Outre le fait que si je t'envoyais un email tu ne répondrais pas avant un mois, au moins ai-je ainsi l'assurance - comme tu le fais si bien remarquer à Ska - que tu me réponds non pour ce que je suis mais pour ce que je dis.

Les règles du jeu on juste un peu changé : maintenant il faut être clair, concis et efficace. Tout le contraire de l'échange de courriers avec toi ! Il faut saisir l'occasion, la bonne entrée dans to blog qui nous permettra de dire ce qui nous tient à coeur et en finir avant qu'elle ne quitte la première page. Quand nous étions enfants nous jouions à des jeux d'enfant. Maintenant nos jeux sont juste plus compliqués, plus cruels aussi.

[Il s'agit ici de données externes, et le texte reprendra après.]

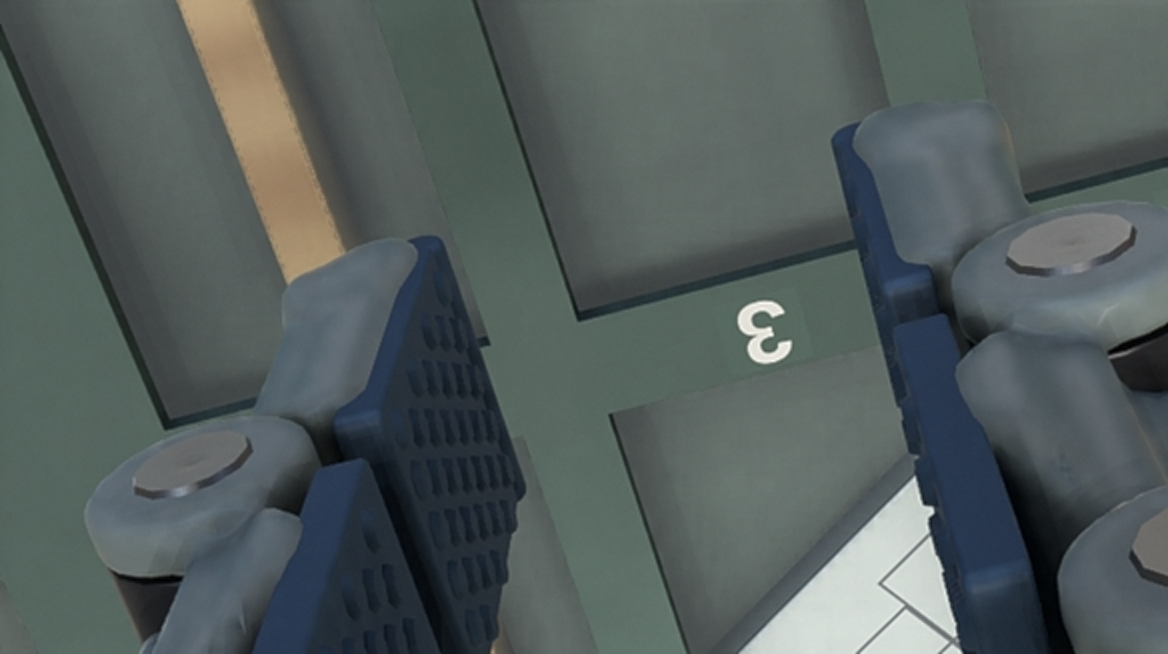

> Mais je ne te demande pas d'abandonner l'anonymat, juste
> de changer de canal, parce que la conversation par le
> système de commentaires de ce blog, ça devient vraiment
> pénible.

oui, plus pénibles aussi…

Sans compter qu'il est toujours intéressant d'apprendre que je sonne simplement, complètement et évidemment faux comme un piano. En somme Ska me dit qu'il ne veut pas jouer avec moi. Les interventions de Phi sont plus complexes, je n'ai pas encore tout compris mais j'y travaille.

Bref, c'est très intéressant.
Oui, c'est pénible aussi… et alors ?

phi (2004-02-26T13:09:37Z)

Tiens, ça me fait penser que j'aime bien couper les cheveux en 64 (quand ce n'est en 1729) mais que j'analyse assez peu mes états simples. Quand je suis heureux ou malheureux dans l'instant, j'en suis rarement conscient. Par contre, les analyses d'états plus complexes ou plus durables sont une pure distraction intellectuelle, sans retentissement affectif (?).
Ce doit être terrible, à chaque fois qu'on est p, de penser à ce qu'on est p, de penser à ce qu'on pense à ce qu'on est p… Pour p="s'endormir", ça ne doit pas faciliter les choses… et inversement, penser qu'on est p ne suffit pas à être p…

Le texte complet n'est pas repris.